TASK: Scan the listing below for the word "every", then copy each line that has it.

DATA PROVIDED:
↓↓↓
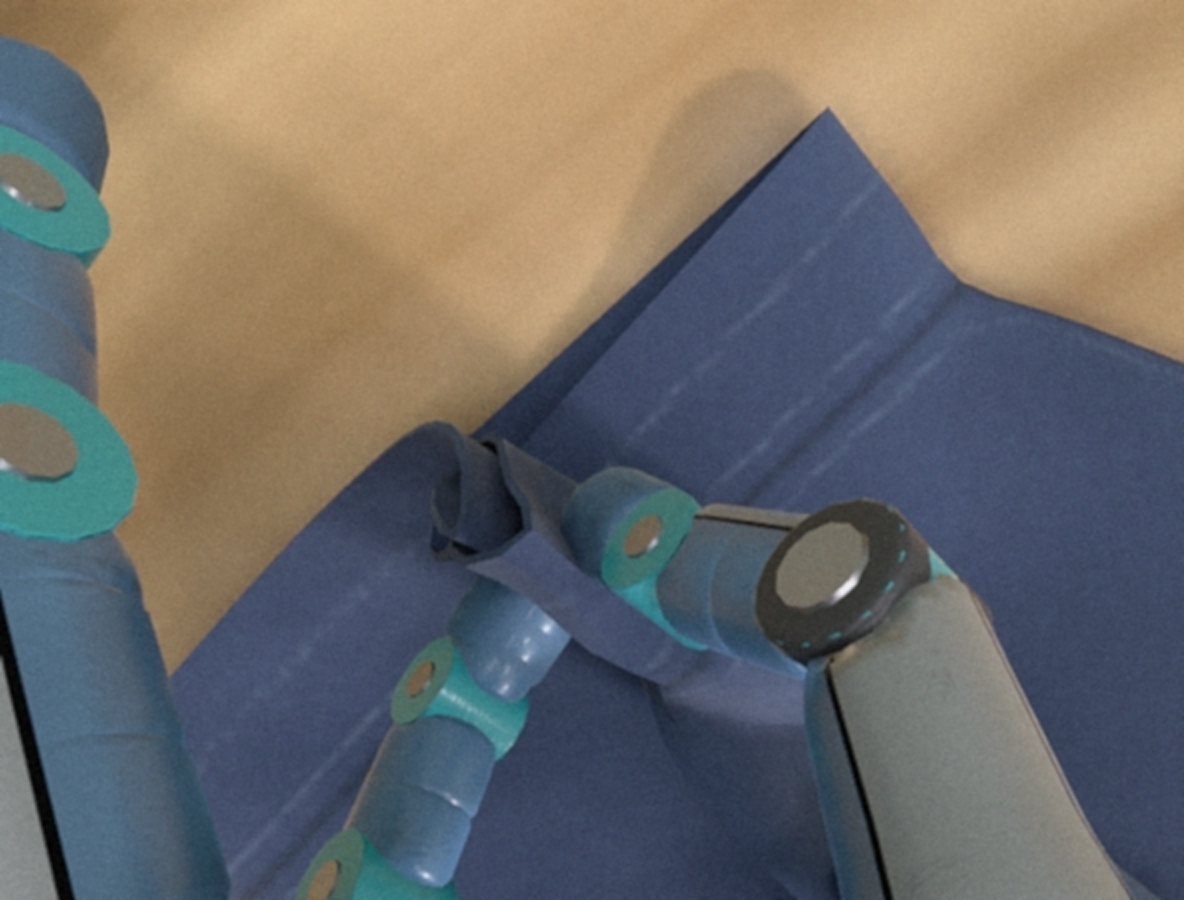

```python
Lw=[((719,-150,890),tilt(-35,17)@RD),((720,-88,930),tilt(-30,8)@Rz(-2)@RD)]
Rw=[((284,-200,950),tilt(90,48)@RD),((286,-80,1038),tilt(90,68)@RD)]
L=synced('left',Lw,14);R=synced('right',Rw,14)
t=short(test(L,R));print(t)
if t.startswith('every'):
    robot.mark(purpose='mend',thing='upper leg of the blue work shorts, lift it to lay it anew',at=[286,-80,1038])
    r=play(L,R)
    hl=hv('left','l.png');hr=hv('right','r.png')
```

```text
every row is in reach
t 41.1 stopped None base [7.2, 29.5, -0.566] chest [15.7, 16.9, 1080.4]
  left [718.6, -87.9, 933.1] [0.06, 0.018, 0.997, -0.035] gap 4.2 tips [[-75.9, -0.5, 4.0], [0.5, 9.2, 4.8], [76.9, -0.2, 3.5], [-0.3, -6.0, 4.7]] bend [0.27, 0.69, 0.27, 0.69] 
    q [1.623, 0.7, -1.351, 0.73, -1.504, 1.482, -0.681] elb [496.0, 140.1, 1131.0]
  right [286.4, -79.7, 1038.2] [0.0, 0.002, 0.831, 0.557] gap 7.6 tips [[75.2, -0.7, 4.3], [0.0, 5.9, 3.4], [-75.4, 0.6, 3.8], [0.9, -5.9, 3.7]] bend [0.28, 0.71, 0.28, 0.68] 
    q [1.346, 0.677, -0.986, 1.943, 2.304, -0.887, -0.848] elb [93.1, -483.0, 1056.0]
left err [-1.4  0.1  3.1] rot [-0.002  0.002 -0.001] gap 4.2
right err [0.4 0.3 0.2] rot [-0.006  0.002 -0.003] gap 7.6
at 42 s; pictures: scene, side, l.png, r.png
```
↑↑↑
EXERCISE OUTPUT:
if t.startswith('every'):
every row is in reach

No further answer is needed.